From too much love of living,
From hope and fear set free,
We thank with brief thanksgiving
Whatever gods may be
That no life lives for ever;
That dead men rise up never;
That even the weariest river
Winds somewhere safe to sea.
Then star nor sun shall waken,
Nor any change of light:
Nor sound of waters shaken,
Nor any sound or sight:
Nor wintry leaves nor vernal,
Nor days nor things diurnal;
Only the sleep eternal
In an eternal night.

Poetic Form[]

The poem is made of twelve stanzas, each an octave stanza in a Trimeter, with the rhyming pattern of ABAB/CCCB, which directs emphasis to the last line of each stanza.

History[]

Algernon Charles Swinburne was an English poet born 5 April 1837 and died 10 April 1909. He published "The Garden of Proserpine" in Poems and Ballads, his first poetry collection, in 1866.
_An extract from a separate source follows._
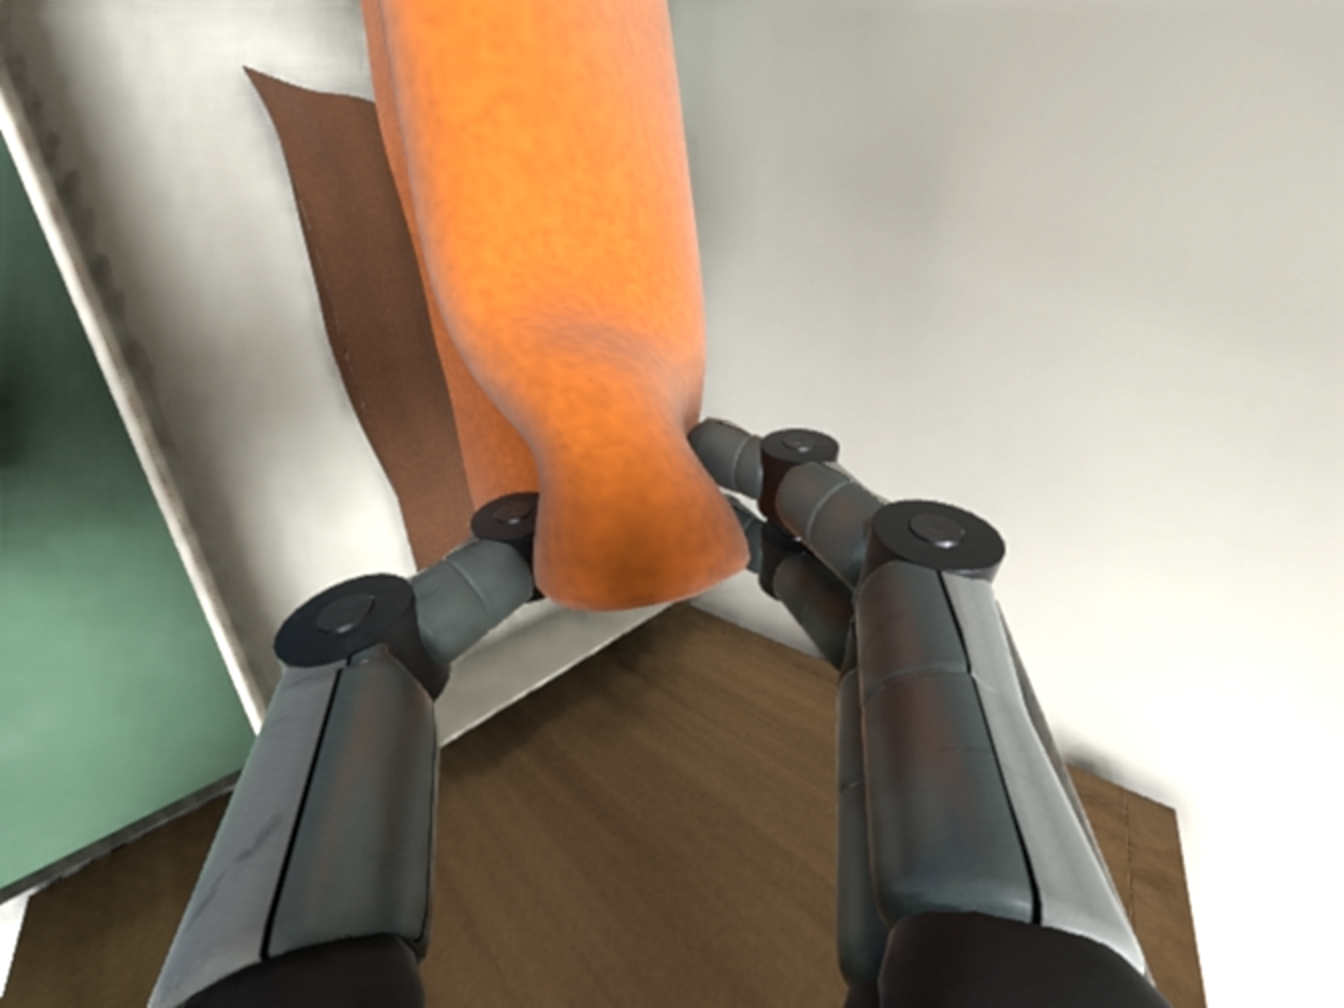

The focus of the poem is Proserpine, the Roman form of Persephone. Some accounts list her as having a garden of everlasting poppies in the Underworld, where she lived for six months of the year with her husband Hades.

The poem was written in the midst of the Victorian Crisis of Faith; while secularism was growing in the populace, there was fear over what happened after death. In Swinburne's writing, he displays a godless afterlife, controlled only by the blind will to live. Proserpine and her garden represent nothingness and the finality of death, and the poem reinforces Swinburne's rather pessimistic views.

Usage in A Series of Unfortunate Events[]

Worldisquiethere tua

"The World Is Quiet Here"

The first line of the poem- "Here, where the world is quiet," is modified into the motto of VFD- "The World is Quiet Here."

The final quatrain of the eleventh stanza (That no life lives forever[...] Winds somewhere safe to sea) is used as a VFD code in the remains of the V.F.D. Headquarters to signal where the last safe place is.[1]

In the Netflix Adaptation, the code is not used, but the quatrain is recited by Lemony Snicket over the Baudelaires reaching the Queequeg, Quigley Quagmire wandering the woods, and the remains of Count Olaf's troupe leaving their camp. He says that the poem used to be a favorite of his sister's.[2]